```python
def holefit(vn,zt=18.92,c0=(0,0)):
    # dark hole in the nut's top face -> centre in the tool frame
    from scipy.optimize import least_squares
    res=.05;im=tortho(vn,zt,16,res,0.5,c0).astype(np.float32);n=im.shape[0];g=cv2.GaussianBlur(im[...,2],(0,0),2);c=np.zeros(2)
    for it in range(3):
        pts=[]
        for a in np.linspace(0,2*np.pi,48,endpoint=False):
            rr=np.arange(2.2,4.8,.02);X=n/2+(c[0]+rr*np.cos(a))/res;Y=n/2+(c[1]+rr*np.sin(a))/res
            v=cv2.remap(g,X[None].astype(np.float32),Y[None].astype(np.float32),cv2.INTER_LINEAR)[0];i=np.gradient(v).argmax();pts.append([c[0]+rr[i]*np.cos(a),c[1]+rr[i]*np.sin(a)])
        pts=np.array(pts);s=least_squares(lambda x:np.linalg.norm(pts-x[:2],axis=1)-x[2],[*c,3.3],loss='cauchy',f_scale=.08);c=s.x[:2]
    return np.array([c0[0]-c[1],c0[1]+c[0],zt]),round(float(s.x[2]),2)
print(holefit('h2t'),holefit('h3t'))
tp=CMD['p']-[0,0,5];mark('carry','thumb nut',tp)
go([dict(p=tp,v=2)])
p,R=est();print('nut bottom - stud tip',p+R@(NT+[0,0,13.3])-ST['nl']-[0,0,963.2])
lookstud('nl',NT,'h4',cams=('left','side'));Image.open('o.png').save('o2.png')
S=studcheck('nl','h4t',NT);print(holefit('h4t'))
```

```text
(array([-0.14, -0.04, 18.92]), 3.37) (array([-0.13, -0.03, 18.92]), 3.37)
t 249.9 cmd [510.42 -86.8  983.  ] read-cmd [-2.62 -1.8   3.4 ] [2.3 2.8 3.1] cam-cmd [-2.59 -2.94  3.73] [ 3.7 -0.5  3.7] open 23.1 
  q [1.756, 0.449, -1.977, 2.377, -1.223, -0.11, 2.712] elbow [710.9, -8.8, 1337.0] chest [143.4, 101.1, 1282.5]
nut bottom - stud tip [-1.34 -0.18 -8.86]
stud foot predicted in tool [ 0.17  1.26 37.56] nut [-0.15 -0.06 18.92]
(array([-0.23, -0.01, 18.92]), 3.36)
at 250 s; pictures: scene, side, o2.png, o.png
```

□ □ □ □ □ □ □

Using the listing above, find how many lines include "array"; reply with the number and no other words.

4